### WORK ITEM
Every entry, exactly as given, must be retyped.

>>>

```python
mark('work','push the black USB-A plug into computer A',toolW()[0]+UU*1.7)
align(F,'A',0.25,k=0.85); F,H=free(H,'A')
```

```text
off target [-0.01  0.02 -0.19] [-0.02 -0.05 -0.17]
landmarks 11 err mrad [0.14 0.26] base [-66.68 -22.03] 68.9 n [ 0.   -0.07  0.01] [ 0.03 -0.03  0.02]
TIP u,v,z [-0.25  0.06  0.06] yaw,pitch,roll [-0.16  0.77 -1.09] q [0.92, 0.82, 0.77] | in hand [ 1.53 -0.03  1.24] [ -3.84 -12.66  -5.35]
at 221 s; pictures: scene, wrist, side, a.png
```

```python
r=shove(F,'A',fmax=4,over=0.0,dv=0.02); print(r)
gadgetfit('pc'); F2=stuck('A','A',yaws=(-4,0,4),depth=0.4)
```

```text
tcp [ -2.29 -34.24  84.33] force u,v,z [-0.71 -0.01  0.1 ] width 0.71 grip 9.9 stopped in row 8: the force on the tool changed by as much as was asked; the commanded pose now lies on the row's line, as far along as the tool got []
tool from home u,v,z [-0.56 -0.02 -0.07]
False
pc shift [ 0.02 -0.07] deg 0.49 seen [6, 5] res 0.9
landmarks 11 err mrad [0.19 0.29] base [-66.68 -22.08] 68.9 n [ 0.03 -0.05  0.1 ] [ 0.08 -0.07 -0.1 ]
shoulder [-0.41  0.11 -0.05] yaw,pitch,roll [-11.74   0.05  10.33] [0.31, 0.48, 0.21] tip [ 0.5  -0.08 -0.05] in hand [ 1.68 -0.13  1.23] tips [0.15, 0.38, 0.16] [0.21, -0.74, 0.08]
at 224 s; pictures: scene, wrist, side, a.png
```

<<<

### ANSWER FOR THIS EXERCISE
```python
mark('work','push the black USB-A plug into computer A',toolW()[0]+UU*1.7)
align(F,'A',0.25,k=0.85); F,H=free(H,'A')
```

```text
off target [-0.01  0.02 -0.19] [-0.02 -0.05 -0.17]
landmarks 11 err mrad [0.14 0.26] base [-66.68 -22.03] 68.9 n [ 0.   -0.07  0.01] [ 0.03 -0.03  0.02]
TIP u,v,z [-0.25  0.06  0.06] yaw,pitch,roll [-0.16  0.77 -1.09] q [0.92, 0.82, 0.77] | in hand [ 1.53 -0.03  1.24] [ -3.84 -12.66  -5.35]
at 221 s; pictures: scene, wrist, side, a.png
```

```python
r=shove(F,'A',fmax=4,over=0.0,dv=0.02); print(r)
gadgetfit('pc'); F2=stuck('A','A',yaws=(-4,0,4),depth=0.4)
```

```text
tcp [ -2.29 -34.24  84.33] force u,v,z [-0.71 -0.01  0.1 ] width 0.71 grip 9.9 stopped in row 8: the force on the tool changed by as much as was asked; the commanded pose now lies on the row's line, as far along as the tool got []
tool from home u,v,z [-0.56 -0.02 -0.07]
False
pc shift [ 0.02 -0.07] deg 0.49 seen [6, 5] res 0.9
landmarks 11 err mrad [0.19 0.29] base [-66.68 -22.08] 68.9 n [ 0.03 -0.05  0.1 ] [ 0.08 -0.07 -0.1 ]
shoulder [-0.41  0.11 -0.05] yaw,pitch,roll [-11.74   0.05  10.33] [0.31, 0.48, 0.21] tip [ 0.5  -0.08 -0.05] in hand [ 1.68 -0.13  1.23] tips [0.15, 0.38, 0.16] [0.21, -0.74, 0.08]
at 224 s; pictures: scene, wrist, side, a.png
```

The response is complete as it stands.